Unfortunately, I’m not that smart but Bryan Bollinger, Phil Leslie and Alan Sorensen are http://www.stanford.edu/~pleslie/calories.pdf
“The second component is a large sample of anonymous Starbucks cardholders (inside and outside of NYC) that we track over the same period of time, allowing us to examine the impact of calorie posting at the individual level.”
When they presented it here one issue (that they’re up front about) is that they have data only on one store – it may be that individuals feel that they’ve been virtuous at one store and so are free-er in their eating habits at other stores (or have an extra cookie when a million of them are sitting outside the office after the lunchtime seminar…) or maybe give up on riding bikes, or maybe are thinking about health and exercise more, and who cares about calories per se (see http://www.nytimes.com/2011/07/19/health/19brody.html?_r=1&src=me&ref=general). As you suggest in the last sentence what we really care about is health outcomes and to my knowledge – no one has the foggiest idea of that or how to go about assessing it …
July 21, 2011 at 8:15 am
Mild Speculation
A couple extensions of the research I’d be interested in…suppose people view the counts and do consume less at the restaurant. What is the effect on total daily calorie consumption (including eating outside the restaurant)?

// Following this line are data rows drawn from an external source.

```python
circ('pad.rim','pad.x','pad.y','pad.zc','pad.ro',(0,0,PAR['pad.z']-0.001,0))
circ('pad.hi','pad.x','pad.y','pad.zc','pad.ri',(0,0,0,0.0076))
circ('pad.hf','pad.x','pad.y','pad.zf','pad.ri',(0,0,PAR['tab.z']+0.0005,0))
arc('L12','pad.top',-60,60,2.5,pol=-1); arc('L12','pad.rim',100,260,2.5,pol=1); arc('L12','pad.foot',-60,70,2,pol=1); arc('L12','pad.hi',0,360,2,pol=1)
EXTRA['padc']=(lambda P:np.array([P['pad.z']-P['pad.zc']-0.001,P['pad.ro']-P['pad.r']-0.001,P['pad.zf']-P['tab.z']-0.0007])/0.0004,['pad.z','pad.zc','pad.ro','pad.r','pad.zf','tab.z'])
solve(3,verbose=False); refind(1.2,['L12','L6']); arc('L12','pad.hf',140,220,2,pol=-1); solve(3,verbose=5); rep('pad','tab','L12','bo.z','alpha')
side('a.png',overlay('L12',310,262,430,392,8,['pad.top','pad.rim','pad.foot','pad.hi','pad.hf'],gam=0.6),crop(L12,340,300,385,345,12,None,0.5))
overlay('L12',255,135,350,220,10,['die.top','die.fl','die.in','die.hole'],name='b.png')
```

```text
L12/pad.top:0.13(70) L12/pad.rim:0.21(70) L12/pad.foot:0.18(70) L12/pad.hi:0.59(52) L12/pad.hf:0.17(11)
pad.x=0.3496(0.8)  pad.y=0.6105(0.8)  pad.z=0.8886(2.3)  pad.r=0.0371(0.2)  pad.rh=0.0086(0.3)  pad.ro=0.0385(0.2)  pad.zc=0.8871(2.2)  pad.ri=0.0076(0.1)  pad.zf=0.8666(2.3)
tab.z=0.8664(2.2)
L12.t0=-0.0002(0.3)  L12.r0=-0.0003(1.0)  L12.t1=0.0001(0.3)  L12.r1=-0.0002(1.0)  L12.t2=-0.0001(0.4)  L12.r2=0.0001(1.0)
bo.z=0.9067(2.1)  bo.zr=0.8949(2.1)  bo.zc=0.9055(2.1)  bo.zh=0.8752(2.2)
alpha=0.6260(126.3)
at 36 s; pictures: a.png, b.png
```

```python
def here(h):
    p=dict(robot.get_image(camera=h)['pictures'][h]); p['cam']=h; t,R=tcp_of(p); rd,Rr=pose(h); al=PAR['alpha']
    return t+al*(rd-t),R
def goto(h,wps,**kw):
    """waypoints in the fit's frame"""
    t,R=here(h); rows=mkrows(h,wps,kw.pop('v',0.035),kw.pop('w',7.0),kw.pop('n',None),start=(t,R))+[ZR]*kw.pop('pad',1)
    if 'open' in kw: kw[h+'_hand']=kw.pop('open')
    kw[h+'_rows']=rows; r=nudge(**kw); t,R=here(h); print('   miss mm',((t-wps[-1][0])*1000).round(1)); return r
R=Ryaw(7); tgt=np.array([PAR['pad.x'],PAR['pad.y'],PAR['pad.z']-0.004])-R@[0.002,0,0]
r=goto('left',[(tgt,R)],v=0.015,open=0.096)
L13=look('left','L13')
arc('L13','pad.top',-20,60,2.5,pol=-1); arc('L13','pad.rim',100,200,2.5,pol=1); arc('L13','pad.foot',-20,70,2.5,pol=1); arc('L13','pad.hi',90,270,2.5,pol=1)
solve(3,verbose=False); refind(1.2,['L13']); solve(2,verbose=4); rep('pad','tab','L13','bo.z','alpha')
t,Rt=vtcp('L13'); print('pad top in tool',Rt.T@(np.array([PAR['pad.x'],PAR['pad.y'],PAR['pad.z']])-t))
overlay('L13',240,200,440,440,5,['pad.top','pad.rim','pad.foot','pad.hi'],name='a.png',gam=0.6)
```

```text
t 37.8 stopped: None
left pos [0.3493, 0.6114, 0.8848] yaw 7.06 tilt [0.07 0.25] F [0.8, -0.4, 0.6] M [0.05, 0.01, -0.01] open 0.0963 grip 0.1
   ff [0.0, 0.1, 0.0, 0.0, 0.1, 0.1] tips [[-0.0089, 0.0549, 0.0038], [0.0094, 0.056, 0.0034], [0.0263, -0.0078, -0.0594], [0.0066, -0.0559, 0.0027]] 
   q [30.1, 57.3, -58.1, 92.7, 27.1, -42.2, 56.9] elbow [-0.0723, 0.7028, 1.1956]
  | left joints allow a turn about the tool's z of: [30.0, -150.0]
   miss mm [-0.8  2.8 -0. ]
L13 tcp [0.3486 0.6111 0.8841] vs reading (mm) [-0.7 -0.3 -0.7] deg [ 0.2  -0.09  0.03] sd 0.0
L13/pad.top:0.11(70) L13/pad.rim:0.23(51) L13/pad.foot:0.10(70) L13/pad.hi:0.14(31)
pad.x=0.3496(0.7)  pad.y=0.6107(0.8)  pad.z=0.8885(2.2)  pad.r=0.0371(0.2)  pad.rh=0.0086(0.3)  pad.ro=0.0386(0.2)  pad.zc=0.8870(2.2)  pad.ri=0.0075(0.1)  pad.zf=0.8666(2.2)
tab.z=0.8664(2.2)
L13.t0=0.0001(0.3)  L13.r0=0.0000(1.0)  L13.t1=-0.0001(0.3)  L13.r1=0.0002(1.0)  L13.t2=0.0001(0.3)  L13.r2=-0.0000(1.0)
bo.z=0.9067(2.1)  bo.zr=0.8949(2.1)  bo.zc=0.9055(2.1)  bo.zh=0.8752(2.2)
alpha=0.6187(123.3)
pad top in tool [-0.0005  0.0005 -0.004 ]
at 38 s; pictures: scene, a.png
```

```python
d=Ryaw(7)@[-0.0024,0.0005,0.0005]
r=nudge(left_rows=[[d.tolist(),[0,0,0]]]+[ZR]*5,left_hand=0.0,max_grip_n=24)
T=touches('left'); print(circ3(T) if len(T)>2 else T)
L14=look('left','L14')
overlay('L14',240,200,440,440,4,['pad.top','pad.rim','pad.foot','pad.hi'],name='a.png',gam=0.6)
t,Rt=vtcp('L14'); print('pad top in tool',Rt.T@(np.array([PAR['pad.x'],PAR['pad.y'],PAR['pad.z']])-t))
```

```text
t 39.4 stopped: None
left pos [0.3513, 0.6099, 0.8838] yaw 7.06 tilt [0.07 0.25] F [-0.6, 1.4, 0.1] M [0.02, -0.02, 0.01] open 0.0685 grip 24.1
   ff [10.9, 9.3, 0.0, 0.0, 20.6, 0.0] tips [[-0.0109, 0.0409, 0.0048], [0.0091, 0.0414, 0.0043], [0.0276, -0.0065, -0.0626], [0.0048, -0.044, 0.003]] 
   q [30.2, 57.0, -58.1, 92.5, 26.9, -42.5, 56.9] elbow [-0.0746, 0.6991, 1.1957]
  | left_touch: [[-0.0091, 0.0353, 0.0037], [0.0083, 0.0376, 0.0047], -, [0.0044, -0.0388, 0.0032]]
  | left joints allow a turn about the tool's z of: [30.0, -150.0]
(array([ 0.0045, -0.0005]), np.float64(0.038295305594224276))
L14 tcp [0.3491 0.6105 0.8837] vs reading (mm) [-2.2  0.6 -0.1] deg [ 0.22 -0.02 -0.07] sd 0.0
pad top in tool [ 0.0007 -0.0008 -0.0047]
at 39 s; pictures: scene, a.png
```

Could there be a non-behavioral explanation for a strict increase in total calories that doesn’t violate revealed preference?
July 21, 2011 at 12:16 pm
k
Umm…manipulating calorie counts would be…incorrect information…?
Maybe better ways of presenting the information contained in the number would be useful to look into – Chipotle’s calorie counts for instance are not entirely clear; this in addition to the problem of interpreting the number.
In order to counter the problem you pose, perhaps we should think of ways of making the interpretation standard, to a reasonable level at least.
July 21, 2011 at 1:49 pm
Frank
“Umm…manipulating calorie counts would be…incorrect information…?” So? Why is that a problem?
I wonder if there is an “effect of publishing calorie counts on [the content of] restaurant menus”…
July 21, 2011 at 5:21 pm
dan s
the aggregate change is expected to be positive (or neg) under hypothesis that consumers systematically over (or under) estimated cals
July 21, 2011 at 10:12 pm
Scott
I know I look for the highest calorie count when choosing between options, at least when I am hungry. This is a big problem for estimation since almost surely some people choose the low calorie option and some the high calorie option. There could thus be large welfare gains for both both types of eaters even though the aggregate data shows little or no effect. In light of this it is also important to find individual-level data.